Я промолчал. В голове стучала одна мысль: мне страстно хотелось очутиться где-нибудь в другом месте. Лишь бы не здесь. Здесь было совершенно невыносимо. Хотя момент не слишком годился, чтобы вспоминать Джона Стюарта Милля, я все равно вспомнил одно из его высказываний. Звучит оно примерно так: задача благородных душ в случаях, когда работа, которую большинству из нас приходится выполнять, оказывается рутинной и ничтожной, — шуруй, шуруй, вкалывай. Ведь единственная ценность ничтожной работы — это настроение, с которым она делается. А я ничего ценного вокруг себя не видел. Как говорил великий Милль, если бы задачи durum genus hominum выполнялись при помощи сверхъестественной силы и надобность в разуме и добродетели отпала, о! тогда человеку практически нечего было бы ценить в себе подобном. Именно эту проблему ставит перед собой Америка. «Тандерберд» мог бы сойти за сверхъестественную силу. А что еще ценить человеку? Нас везла Полли. Под копной рыжих волос скрывался разум, который определенно ответил бы на этот вопрос, если бы кто-то поинтересовался ее мнением. Но никто не интересовался, а для того, чтобы вести машину, много ума не требовалось.
Мы миновали уходящую ввысь громаду Первого национального банка, будто сложенную из слоев золотистых светильников.
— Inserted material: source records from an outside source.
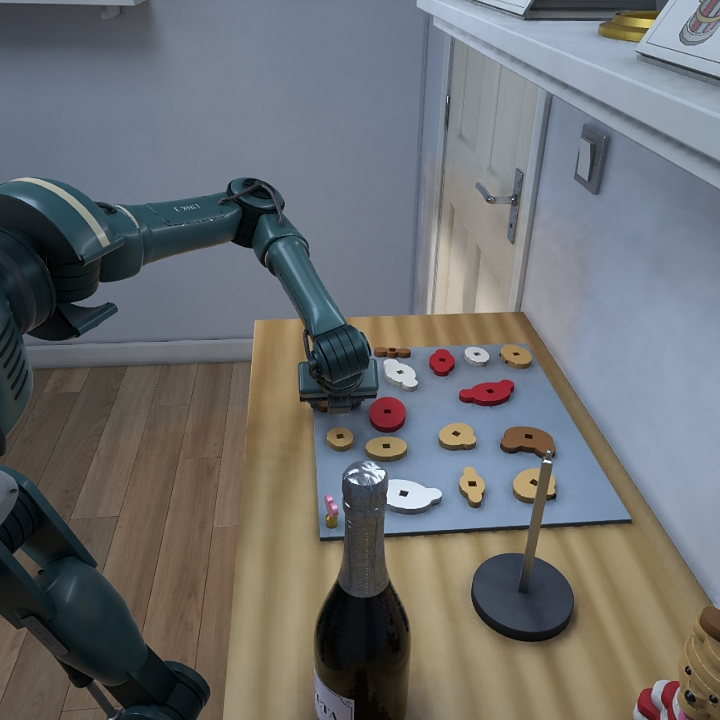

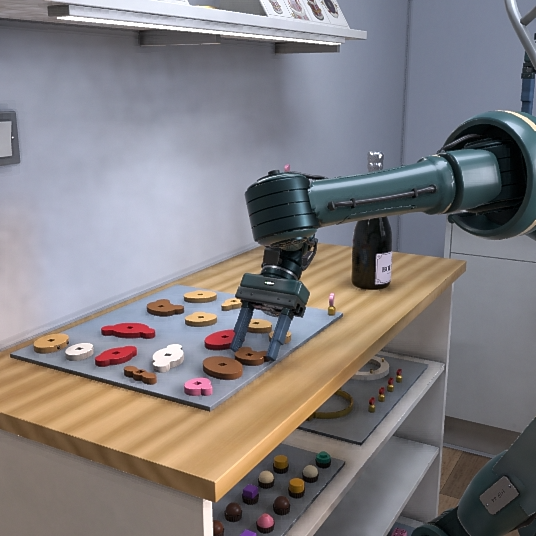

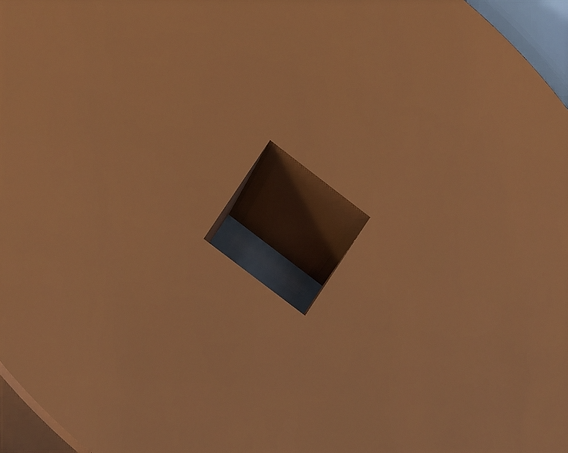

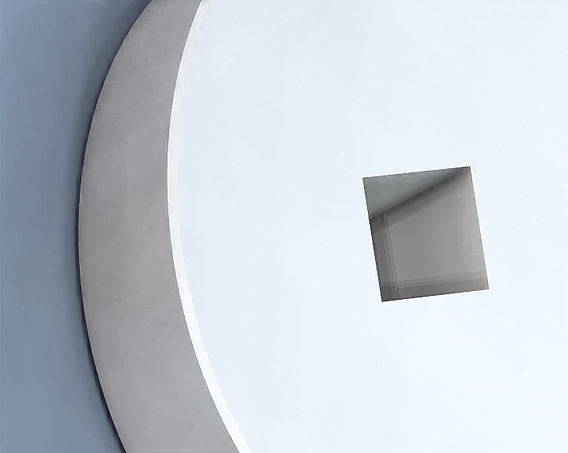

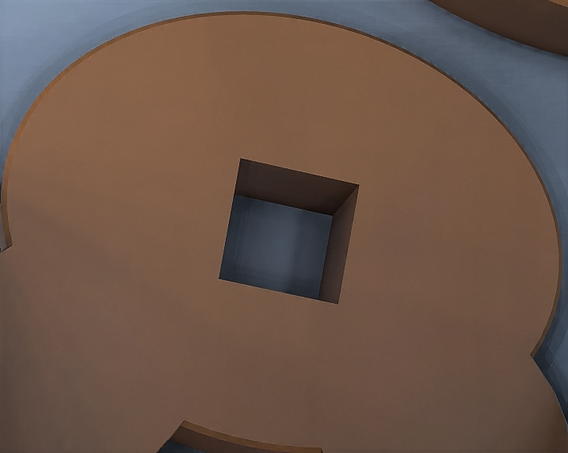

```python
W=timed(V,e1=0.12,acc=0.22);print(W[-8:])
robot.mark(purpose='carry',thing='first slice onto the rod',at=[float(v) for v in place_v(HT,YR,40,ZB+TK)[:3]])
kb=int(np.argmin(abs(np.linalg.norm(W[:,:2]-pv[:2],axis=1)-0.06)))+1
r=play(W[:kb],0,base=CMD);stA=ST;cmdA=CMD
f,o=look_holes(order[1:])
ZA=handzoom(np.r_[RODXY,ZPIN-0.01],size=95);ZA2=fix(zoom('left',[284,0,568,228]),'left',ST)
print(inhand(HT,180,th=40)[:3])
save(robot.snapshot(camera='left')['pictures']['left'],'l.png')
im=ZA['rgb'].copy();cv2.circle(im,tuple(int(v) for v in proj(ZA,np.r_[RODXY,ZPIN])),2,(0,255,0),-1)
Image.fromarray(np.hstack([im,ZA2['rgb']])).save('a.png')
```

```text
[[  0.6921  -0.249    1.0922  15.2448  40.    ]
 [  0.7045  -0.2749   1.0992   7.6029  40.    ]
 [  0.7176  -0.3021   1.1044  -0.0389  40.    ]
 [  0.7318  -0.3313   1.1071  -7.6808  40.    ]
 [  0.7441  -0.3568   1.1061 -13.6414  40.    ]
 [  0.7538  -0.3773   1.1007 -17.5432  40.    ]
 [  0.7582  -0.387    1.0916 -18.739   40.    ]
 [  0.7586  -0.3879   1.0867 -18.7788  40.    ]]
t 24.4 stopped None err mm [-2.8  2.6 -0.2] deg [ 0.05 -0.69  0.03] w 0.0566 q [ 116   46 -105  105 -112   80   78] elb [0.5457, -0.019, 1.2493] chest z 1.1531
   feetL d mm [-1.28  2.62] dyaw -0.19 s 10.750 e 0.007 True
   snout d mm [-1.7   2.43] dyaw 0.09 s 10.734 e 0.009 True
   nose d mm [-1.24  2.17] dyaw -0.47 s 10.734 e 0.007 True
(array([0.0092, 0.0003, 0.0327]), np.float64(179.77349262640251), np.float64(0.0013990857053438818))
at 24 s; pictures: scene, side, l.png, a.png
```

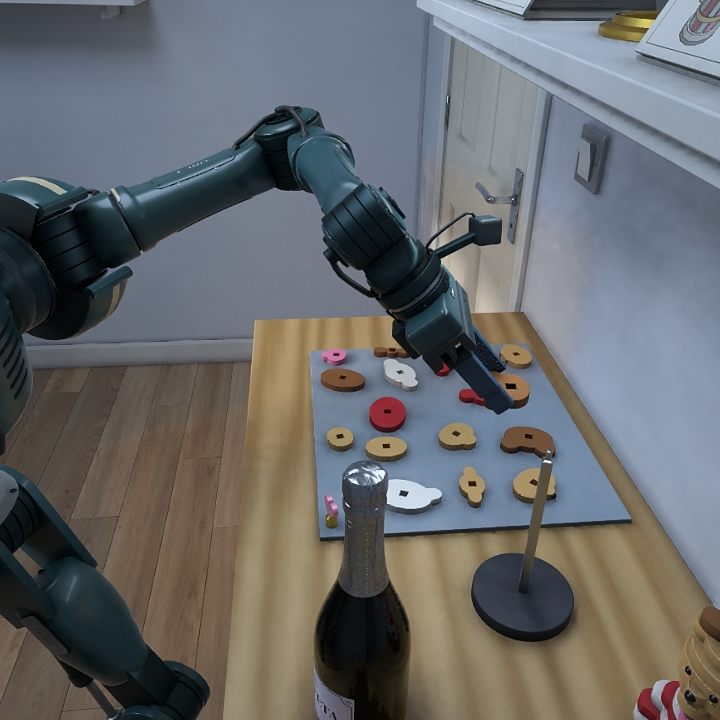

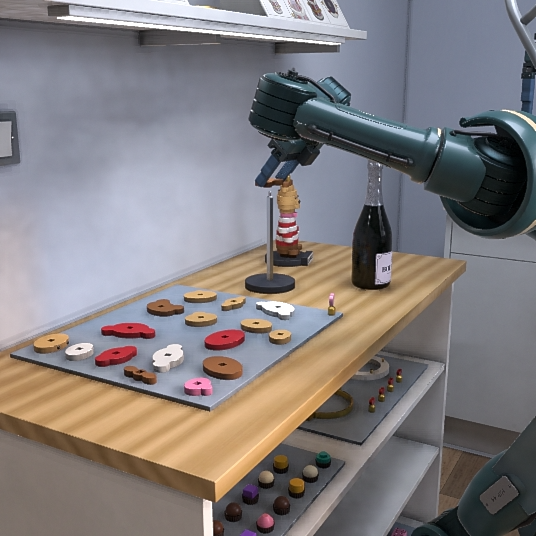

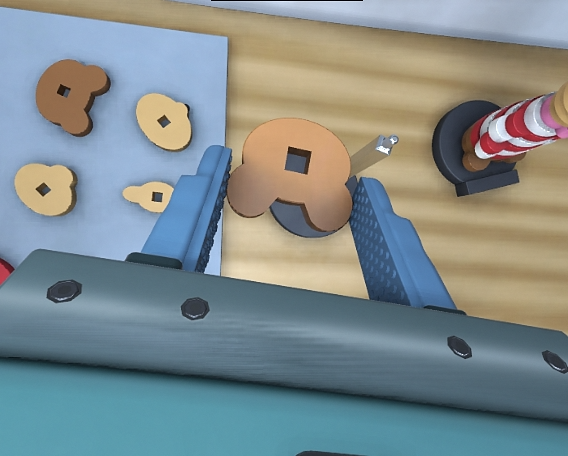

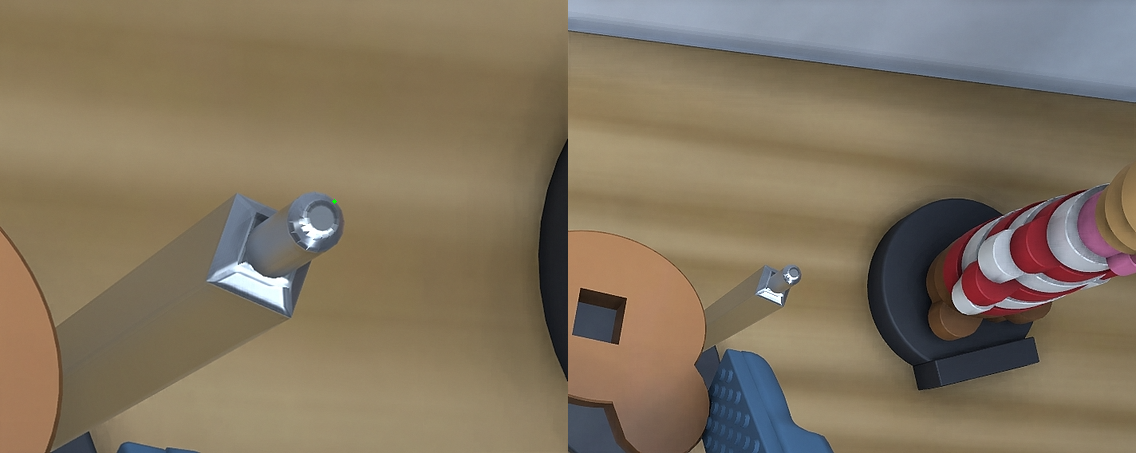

— Какое прекрасное здание. Что это? — поинтересовался Такстер.
Никто не ответил. Машина продолжала нестись по Мэдисон-стрит. На такой скорости, двигаясь прямо на запад, мы бы достигли Вальдхеймского кладбища на окраине примерно за пятнадцать минут. Там, под надгробиями, окруженными припорошенной снегом травой, лежат мои родители; надписи еще можно будет различить в зимних сумерках, и т.п. Но конечно, мы направлялись не на кладбище. «Тандерберд» повернул на Ла-Салль-стрит и застрял в потоке такси и почтовых грузовиков и «ягуаров» и «линкольнов» и «роллс-ройсов», принадлежащих биржевым маклерам и юрисконсультам — приземленным ворам и возвышенным политиканам и духовной элите американского бизнеса, орлом парящей в горних небесах, откуда не видны ежедневные, ежечасные и ежеминутные тяготы рода человеческого.
— Так мы не застанем Стронсона. Этот жирный сукин сын линяет на своем «остин-мартине» сразу, как закроет контору, — сказал Кантабиле.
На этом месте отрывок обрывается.